Internal knowledge management is another massive one. Most companies are drowning in documentation spread across Notion, Confluence, Google Drive, Slack, and email. Getting a useful answer out of that information today usually requires knowing where to look and having time to look. An MCP-connected AI can be given access to all of those sources simultaneously and retrieve exactly what someone needs in seconds — with context about where it came from and when it was last updated.
Sales and CRM workflows are ripe for this. A sales rep could ask their AI assistant to pull all the accounts that haven’t been contacted in thirty days, draft personalized follow-up messages based on each account’s history, and queue them for review — without opening the CRM manually or exporting a single spreadsheet. The AI is operating inside the tools, not alongside them.
Finance and operations teams deal with an enormous amount of data reconciliation. Pulling reports, comparing figures across systems, flagging anomalies, updating records. Much of that work is repetitive and rules-based, which makes it a strong candidate for an MCP-connected agent that can move through those systems autonomously and surface only the decisions that actually require human judgment.

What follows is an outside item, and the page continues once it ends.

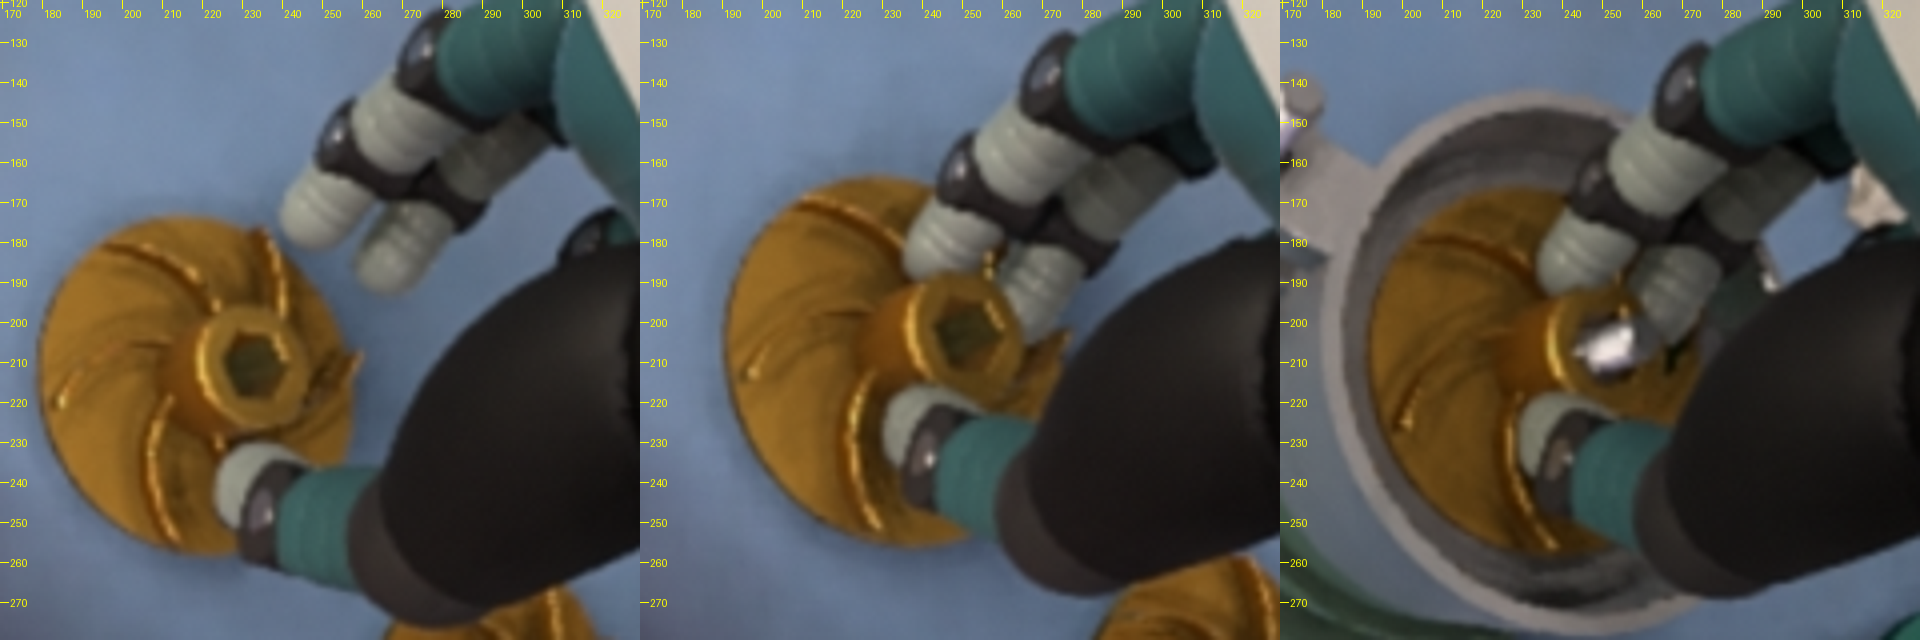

For developers, MCP is already changing the experience of working with AI coding tools. Instead of copying and pasting code into a chat window, an AI like Claude Code can directly read your files, understand your project structure, run tests, check for errors, and make changes — all within your actual development environment. The difference in productivity is significant.
Healthcare, legal, logistics, e-commerce, HR — every one of these industries has workflows built on moving information between systems. MCP makes those workflows accessible to AI in a way that was not practical before.
Why the Timing Matters
There is a window right now where the businesses and developers who understand MCP and start building with it will have a meaningful advantage over those who are still treating AI as a chat interface.
The protocol is open. Anthropic published it publicly, and the ecosystem of MCP servers — pre-built connectors for common tools and platforms — is growing quickly. Getting started does not require building everything from scratch.
But more importantly, the businesses that move early will be the ones who figure out where AI-powered operations actually create leverage for their specific context. That kind of institutional knowledge compounds over time. The companies that are still experimenting with AI chat in two years will be competing against organizations that have had AI operating inside their systems for eighteen months.
The biggest opportunity in AI right now is not the models themselves. It is the infrastructure that lets those models actually do things.
MCP is a significant piece of that infrastructure.
What to Do With This
If you are a founder or operator, the most valuable thing you can do with this information right now is map out the workflows in your business that involve moving data between systems, waiting on approvals, or requiring a person to simply relay information from one place to another.
Those are your candidates.
Then start asking which of those workflows would meaningfully change your business if they happened faster, more consistently, and without requiring human attention for every step.
That is where MCP becomes interesting for you specifically.
The businesses that win with AI over the next few years will not necessarily be the ones with the most sophisticated models. They will be the ones who figured out the most intelligent ways to connect those models to the systems and data that actually run their operations.
MCP is how that connection gets made.